Il y a une chose qu’on vous dit rarement dans les cours prénataux, entre deux démonstrations de change de couches : la sexualité pendant la première année de bébé, c’est un peu comme un volcan en sommeil. Elle peut être imprévisible, parfois explosive, mais souvent… très calme.
Juste après l’accouchement, le corps d’une femme connaît une chute brutale des œstrogènes et de la progestérone. Cette baisse hormonale, conjuguée à la montée de la prolactine (l’hormone de l’allaitement), a un impact direct sur la libido. Une étude parue dans le Journal of Sexual Medicine (2015) montre que 83% des femmes rapportent une baisse de désir sexuel dans les six premiers mois après l’accouchement.
Mais ce n’est pas juste biologique. Entre les nuits morcelées, la fatigue chronique, la surcharge mentale, et le fait de porter un bébé quasi en permanence, le corps peut sembler plus utilitaire qu’érotique. Et cela vaut aussi pour les partenaires : selon une étude australienne menée par l’université de Melbourne (2019), un tiers des pères signalent également une baisse de désir dans les mois qui suivent la naissance.
Avant bébé, l’intimité pouvait signifier des dîners romantiques ou des matins langoureux. Après bébé ? L’intimité, c’est parfois juste prendre une douche sans avoir un bébé qui pleure dans la pièce voisine. Une étude publiée dans le British Journal of Obstetrics and Gynaecology (2014) a révélé que le retour aux rapports sexuels survient en moyenne 6 à 8 semaines après l’accouchement. Mais en réalité, le rythme est très variable : certaines personnes attendent plusieurs mois, voire un an ou plus.
Et ce n’est pas une compétition. L’enjeu, ce n’est pas “quand” on reprend une vie sexuelle, mais “comment” on vit cette période. Le psychologue et sexologue Justin Lehmiller rappelle que la communication est bien plus importante que la fréquence des rapports pour maintenir une satisfaction conjugale après l’arrivée d’un enfant (Lehmiller, 2020).
Le couple doit redéfinir son intimité
Le sexe après bébé reste enveloppé de tabous. Beaucoup de femmes disent se sentir coupables de ne pas “avoir envie”, ou craignent de ne plus être perçues comme séduisantes. D’un autre côté, les partenaires peuvent se sentir rejetés ou frustrés, sans oser en parler de peur d’ajouter une charge émotionnelle au chaos ambiant.

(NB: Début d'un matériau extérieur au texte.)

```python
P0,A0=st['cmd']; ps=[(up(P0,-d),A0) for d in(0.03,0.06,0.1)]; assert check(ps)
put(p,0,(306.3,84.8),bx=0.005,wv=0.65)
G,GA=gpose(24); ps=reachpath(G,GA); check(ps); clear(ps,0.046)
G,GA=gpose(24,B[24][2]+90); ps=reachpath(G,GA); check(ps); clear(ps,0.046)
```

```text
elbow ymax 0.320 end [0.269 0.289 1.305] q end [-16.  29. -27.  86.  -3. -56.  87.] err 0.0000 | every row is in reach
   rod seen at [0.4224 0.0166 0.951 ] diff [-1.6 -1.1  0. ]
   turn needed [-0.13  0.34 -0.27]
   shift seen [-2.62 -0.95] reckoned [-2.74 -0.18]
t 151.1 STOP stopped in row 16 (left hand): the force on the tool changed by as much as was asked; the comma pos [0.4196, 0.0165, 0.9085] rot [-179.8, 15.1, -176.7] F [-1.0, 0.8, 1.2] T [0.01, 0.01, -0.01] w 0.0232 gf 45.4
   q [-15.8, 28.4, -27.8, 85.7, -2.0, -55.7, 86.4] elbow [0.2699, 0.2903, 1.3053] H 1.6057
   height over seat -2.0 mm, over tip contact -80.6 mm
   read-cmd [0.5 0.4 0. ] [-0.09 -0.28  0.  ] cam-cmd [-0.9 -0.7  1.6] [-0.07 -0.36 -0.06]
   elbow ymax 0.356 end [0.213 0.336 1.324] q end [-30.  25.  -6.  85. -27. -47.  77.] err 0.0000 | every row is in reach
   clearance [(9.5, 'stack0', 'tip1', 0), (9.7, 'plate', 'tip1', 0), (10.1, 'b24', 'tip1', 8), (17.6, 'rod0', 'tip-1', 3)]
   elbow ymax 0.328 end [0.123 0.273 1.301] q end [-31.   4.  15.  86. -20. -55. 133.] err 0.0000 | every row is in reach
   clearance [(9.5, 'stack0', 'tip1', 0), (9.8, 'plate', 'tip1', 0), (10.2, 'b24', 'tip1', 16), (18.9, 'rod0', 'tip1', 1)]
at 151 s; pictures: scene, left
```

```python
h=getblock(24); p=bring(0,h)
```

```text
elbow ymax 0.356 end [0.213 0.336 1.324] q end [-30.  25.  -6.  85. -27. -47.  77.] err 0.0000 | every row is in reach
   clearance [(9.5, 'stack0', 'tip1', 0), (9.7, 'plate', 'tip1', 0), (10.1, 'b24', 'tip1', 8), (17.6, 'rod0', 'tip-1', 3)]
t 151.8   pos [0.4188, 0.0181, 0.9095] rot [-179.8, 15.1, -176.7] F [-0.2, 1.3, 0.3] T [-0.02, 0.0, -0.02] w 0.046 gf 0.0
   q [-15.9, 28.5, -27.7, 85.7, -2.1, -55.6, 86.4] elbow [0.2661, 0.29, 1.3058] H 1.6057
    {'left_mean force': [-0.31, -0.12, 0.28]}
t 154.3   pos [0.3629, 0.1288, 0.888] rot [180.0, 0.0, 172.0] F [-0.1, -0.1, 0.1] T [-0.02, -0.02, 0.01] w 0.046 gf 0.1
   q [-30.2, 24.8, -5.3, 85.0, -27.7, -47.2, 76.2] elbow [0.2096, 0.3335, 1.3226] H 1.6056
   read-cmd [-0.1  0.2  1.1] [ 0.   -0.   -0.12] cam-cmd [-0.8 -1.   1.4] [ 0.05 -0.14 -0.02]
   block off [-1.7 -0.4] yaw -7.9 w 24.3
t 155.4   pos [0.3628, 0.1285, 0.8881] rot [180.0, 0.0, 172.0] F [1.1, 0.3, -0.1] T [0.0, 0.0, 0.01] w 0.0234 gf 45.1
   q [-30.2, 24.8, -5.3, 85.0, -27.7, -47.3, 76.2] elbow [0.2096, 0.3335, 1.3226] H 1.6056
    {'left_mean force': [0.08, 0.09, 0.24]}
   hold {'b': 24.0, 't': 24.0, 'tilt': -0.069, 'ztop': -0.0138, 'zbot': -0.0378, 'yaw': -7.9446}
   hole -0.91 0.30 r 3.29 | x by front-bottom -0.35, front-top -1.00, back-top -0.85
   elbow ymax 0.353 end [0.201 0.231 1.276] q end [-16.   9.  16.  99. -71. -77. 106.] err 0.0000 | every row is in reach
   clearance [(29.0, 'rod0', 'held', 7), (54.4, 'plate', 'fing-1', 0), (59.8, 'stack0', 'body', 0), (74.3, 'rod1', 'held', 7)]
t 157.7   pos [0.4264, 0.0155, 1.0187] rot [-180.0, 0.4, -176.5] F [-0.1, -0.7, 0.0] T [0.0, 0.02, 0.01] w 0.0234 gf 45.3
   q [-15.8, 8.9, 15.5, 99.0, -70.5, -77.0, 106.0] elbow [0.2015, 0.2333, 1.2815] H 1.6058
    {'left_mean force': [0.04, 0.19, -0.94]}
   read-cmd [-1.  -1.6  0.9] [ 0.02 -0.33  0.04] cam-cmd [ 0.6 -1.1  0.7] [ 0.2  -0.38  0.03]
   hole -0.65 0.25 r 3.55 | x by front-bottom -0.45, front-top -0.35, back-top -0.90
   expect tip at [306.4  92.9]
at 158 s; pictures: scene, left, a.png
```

Dans une étude de 2017 publiée dans Sexual & Relationship Therapy, les chercheurs ont observé que les couples qui réussissent à maintenir une complicité sexuelle après la naissance sont ceux qui acceptent les fluctuations, qui adaptent leurs attentes, et surtout, qui parlent ouvertement de leurs désirs et frustrations.
Et si le sexe, ce n’était pas toujours la pénétration dans un lit, entre 22h et minuit ? Beaucoup de sexologues recommandent aux jeunes parents de redéfinir ce qu’ils considèrent comme de la sexualité. Caresses, massages, moments de tendresse, voire simplement un câlin peau à peau peuvent suffire à maintenir une connexion intime.
La thérapeute sexuelle américaine Emily Nagoski, dans son livre Come As You Are (2015), insiste sur l’importance de comprendre le contexte émotionnel du désir. Quand on est stressé, épuisé ou submergé, le “frein” du désir est plus actif que l’“accélérateur”. C’est pourquoi créer des petites bulles de bien-être (sommeil, soutien émotionnel, moments de calme) peut être une manière indirecte de relancer le désir.
La première année avec un bébé est un tsunami affectif, physique et émotionnel. Votre sexualité ne disparaît pas : elle évolue, se transforme, parfois se met en veille. Et c’est OK. Avec un peu de communication, d’empathie et beaucoup de patience, il est possible de retrouver une intimité enrichie par cette expérience de vie intense. La clé ? Se laisser le temps.